Toxicity of eosinophil MBP is repressed by intracellular crystallization and promoted by extracellular aggregation.

Eosinophils are white blood cells that function in innate immunity and participate in the pathogenesis of various inflammatory and neoplastic disorders. Their secretory granules contain four cytotoxic proteins, including the eosinophil major basic protein (MBP-1). How MBP-1 toxicity is controlled within the eosinophil itself and activated upon extracellular release is unknown. Here we show how intragranular MBP-1 nanocrystals restrain toxicity, enabling its safe storage, and characterize them with an X-ray-free electron laser. Following eosinophil activation, MBP-1 toxicity is triggered by granule acidification, followed by extracellular aggregation, which mediates the damage to pathogens and host cells.

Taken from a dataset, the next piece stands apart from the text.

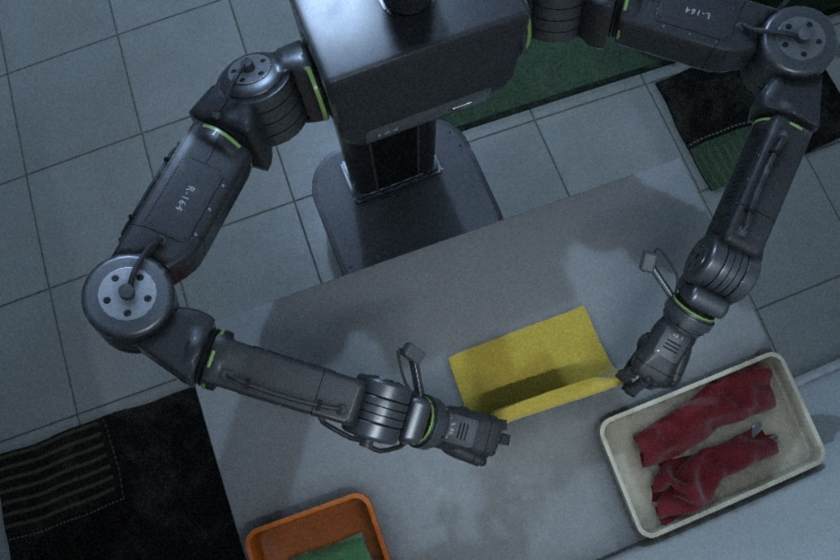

Larger non-toxic amyloid plaques are also present in tissues of eosinophilic patients in a feedback mechanism that likely limits tissue damage under pathological conditions of MBP-1 oversecretion. Our results suggest that MBP-1 aggregation is important for innate immunity and immunopathology mediated by eosinophils and clarify how its polymorphic self-association pathways regulate toxicity intra- and extracellularly.

Novel targeted therapies for eosinophil-associated diseases and allergy.

Eosinophil-associated diseases often present with life-threatening manifestations and/or chronic organ damage. Currently available therapeutic options are limited to a few drugs that often have to be prescribed on a lifelong basis to keep eosinophil counts under control. In the past 10 years, treatment options and outcomes in patients with clonal eosinophilic and other eosinophilic disorders have improved substantially. Several new targeted therapies have emerged, addressing different aspects of eosinophil expansion and inflammation. In this review, we discuss available and currently tested agents as well as new strategies and drug targets relevant to both primary and secondary eosinophilic diseases, including allergic disorders.